From a user‑experience angle, GPT‑5 simplifies model selection by auto‑deciding when to think longer, while adding new ChatGPT features and personalities. The strategic aim: make high‑end reasoning feel default and accessible rather than gated behind model pickers. TechCrunch.
OpenAI priced GPT‑5’s API aggressively at $1.25 per million input tokens and $10 per million output tokens (with smaller, cheaper sizes also available). That undercuts many frontier rivals on headline rates and may force responses from Anthropic, Google, and others. OpenAI; TechCrunch.
TechCrunch frames the move as potentially catalyzing a long‑anticipated LLM price war, noting GPT‑5’s competitiveness versus peer models and the likelihood that lower costs could ripple through the stack for AI-native startups and enterprise adopters. TechCrunch.

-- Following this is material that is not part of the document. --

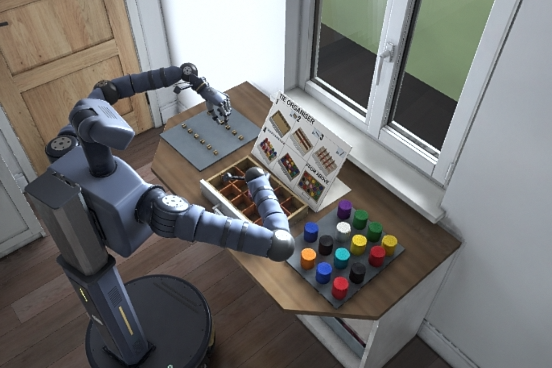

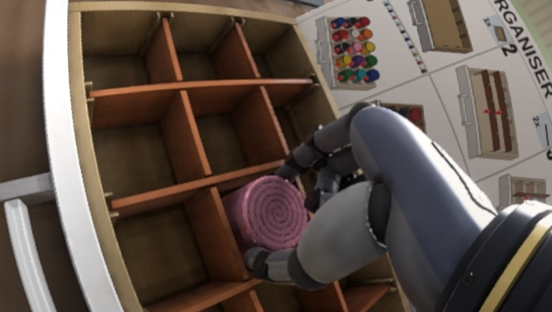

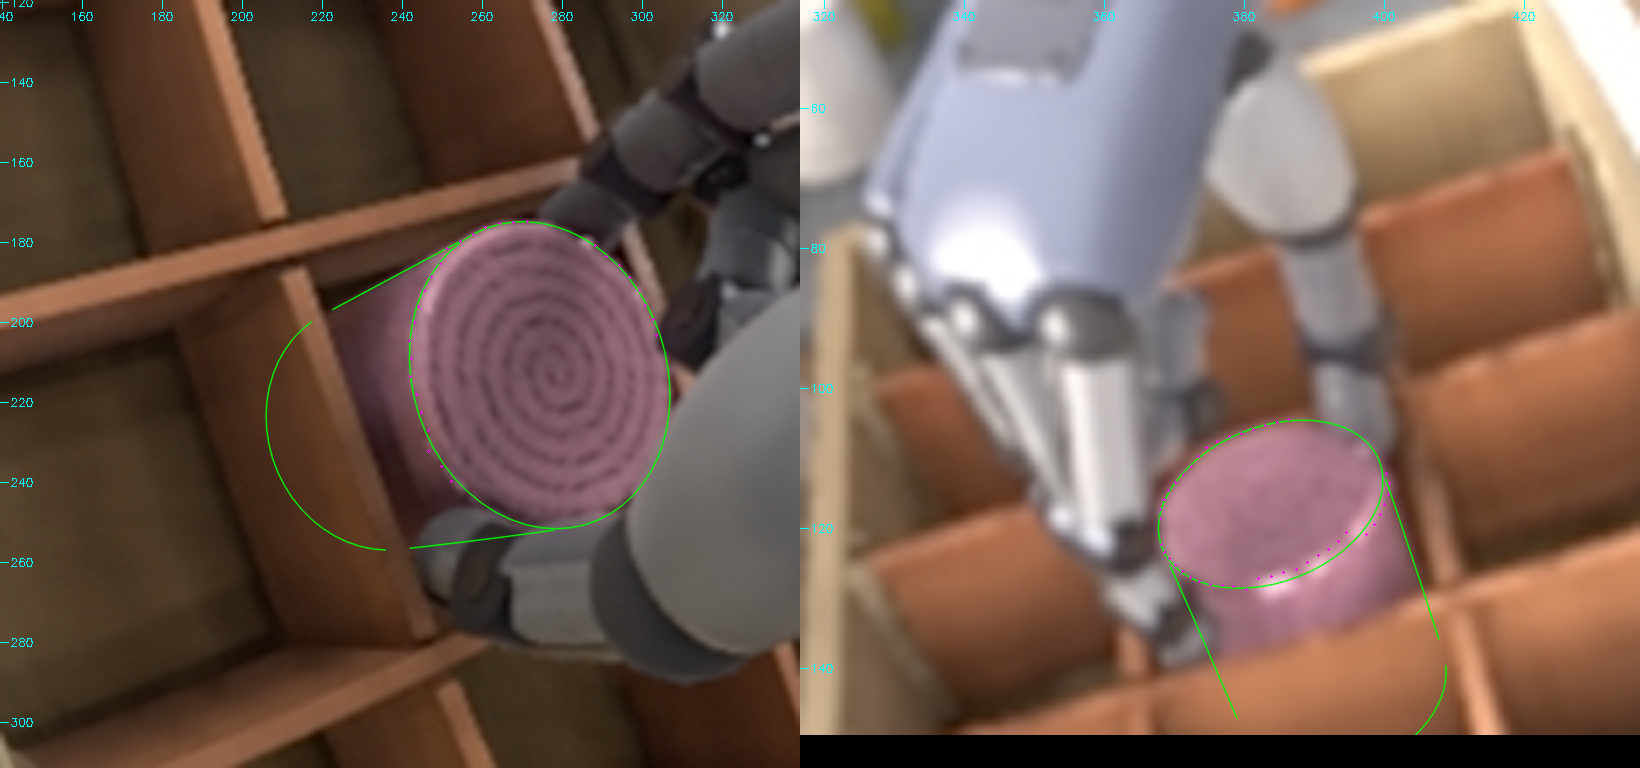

Coverage from TechXplore (AFP/AP) situates the launch in a broader race, with OpenAI touting GPT‑5 as a step toward more capable agentic systems while acknowledging that AGI remains a longer‑term goal. The publication also notes the product’s emphasis on coding and real‑world task completion—a practical shift from chat to execution. TechXplore; TechXplore.
For enterprises, the combination of stronger reasoning, more faithful tool use, and lower token prices could tilt build‑vs‑buy decisions toward GPT‑5‑powered apps and agents, especially in coding copilots, customer support, research, and workflow automation. The new API knobs (verbosity, minimal reasoning) help teams tune cost/latency/quality trade‑offs without architectural overhauls. OpenAI.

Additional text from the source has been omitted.